Sábado, 27 de octubre de 2007 | Hoy
NOTA DE TAPA
Por Mariano Ribas
No existen. Nunca existieron. Y sin embargo, alguna vez tuvieron su lugar en la historia de la astronomía: mundos que fueron buscados, olfateados, teorizados o simplemente soñados. Y hasta bautizados con atractivos y sonoros nombres: Vulcano, Neith, Faetón, Clarión y tantos más. Hipotéticos planetas y satélites de nuestro Sistema Solar que durante años y décadas mantuvieron en vilo las mentes y los telescopios de algunos de los astrónomos más grandes de todos los tiempos. Y que en alguno que otro caso hasta creyeron ser vistos, alimentando la llama de una fantasía que ha sobrevivido hasta nuestros días, reciclada por mitos extraterrestres tan espectaculares como ingenuos. La propuesta aquí planteada puede sonar un tanto insólita y completamente paradójica: viajar en el tiempo para conocer las (irresistibles) historias de mundos que nunca existieron.
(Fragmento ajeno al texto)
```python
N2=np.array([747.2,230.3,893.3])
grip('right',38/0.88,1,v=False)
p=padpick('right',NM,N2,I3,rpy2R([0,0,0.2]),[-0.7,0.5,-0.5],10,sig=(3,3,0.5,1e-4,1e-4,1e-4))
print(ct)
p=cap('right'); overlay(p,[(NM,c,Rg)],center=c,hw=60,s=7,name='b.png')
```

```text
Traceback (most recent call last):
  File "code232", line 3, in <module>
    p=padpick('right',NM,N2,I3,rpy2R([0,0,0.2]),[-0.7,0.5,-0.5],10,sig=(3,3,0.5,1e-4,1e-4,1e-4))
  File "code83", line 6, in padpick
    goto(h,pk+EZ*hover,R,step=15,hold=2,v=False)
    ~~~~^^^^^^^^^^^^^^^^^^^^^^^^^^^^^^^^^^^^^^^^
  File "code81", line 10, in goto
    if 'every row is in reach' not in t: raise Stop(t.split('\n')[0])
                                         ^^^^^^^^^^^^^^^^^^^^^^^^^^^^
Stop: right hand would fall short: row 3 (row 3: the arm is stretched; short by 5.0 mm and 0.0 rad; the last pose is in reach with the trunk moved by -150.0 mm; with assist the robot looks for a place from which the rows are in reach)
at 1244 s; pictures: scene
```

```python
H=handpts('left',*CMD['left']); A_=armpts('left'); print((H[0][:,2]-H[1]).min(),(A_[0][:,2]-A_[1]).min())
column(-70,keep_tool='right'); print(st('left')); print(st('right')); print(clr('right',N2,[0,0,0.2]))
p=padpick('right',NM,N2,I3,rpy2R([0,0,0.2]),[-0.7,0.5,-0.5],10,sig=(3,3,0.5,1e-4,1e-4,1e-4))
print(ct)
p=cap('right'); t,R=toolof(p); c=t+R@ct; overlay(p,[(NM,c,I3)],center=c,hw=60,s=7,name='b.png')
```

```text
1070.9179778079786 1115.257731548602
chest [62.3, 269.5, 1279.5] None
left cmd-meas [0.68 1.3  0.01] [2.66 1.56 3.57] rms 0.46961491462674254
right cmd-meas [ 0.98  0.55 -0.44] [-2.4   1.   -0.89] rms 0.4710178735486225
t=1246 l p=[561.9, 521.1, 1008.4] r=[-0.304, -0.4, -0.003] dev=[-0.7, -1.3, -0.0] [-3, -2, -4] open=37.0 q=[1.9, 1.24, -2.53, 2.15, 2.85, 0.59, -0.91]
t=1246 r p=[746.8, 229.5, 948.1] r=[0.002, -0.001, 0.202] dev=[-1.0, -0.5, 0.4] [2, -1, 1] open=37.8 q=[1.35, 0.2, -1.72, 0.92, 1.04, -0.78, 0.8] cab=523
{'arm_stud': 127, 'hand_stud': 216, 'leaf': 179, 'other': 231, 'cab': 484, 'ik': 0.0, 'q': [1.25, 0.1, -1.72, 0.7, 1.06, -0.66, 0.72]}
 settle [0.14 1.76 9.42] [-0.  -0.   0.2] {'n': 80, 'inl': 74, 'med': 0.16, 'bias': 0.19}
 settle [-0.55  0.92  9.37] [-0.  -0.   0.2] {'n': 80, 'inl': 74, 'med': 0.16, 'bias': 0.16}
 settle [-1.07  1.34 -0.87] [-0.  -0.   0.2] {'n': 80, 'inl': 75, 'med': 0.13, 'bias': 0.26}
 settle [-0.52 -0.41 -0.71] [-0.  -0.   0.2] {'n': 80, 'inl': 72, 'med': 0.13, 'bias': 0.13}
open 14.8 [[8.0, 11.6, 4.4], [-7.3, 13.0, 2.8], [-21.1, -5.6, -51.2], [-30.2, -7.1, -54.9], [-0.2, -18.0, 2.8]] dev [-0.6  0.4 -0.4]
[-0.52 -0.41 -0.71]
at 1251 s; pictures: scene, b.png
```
Poco antes de descubrir matemáticamente la presencia de Neptuno (en 1846) a partir de rarezas observadas en los movimientos de Urano, el enorme astrónomo francés Urbain Jean Joseph Leverrier (1811-1877) también notó rarezas orbitales en otro planeta mucho más cercano a la Tierra: Mercurio. Aun considerando los efectos gravitatorios de los demás planetas (y del Sol, por supuesto), Leverrier observó que durante su perihelio (punto más cercano a nuestra estrella), Mercurio se movía ligeramente más rápido de lo que debía. Y entonces, le echó la culpa a un hipotético planeta aún más cercano al Sol. Y por lo tanto, muy caliente. Justamente por eso, Leverrier lo bautizó Vulcano, como el dios romano del fuego. Vulcano sería, quizás, el que acelerara un poquito a su vecino. De todos modos, Leverrier se tomó las cosas con calma. Y cuando estuvo lo suficientemente convencido, a fines de la década de 1850, presentó su trabajo a la Academia de Ciencias de París.
Y entonces, se desató la “vulcanomanía”: astrónomos profesionales y amateurs de toda Europa se lanzaron a la cacería del supuesto planeta infernal. De todos modos, se sabía muy bien que la búsqueda iba a ser muy complicada, porque Vulcano siempre aparecería muy cerca del Sol en el cielo. En diciembre de 1859, Leverrier recibió la carta de un médico, aficionado a la astronomía, que le contaba que en marzo de ese año había visto un “objeto negro y redondo” que se movía lentamente por delante del Sol. Entusiasmado, Leverrier fue a visitar al doctor Lescabault a su casa, en la villa de Orgeres. Y con los datos que le aportó, calculó que Vulcano era varias veces más chico que Mercurio (que mide casi 5000 km), y que tardaba 19 días en dar una vuelta al Sol (nada mal para un planeta que no existía). Al volver a París, Leverrier se ocupó personalmente de que el doctor Lescabault fuese premiado con la Legión de Honor.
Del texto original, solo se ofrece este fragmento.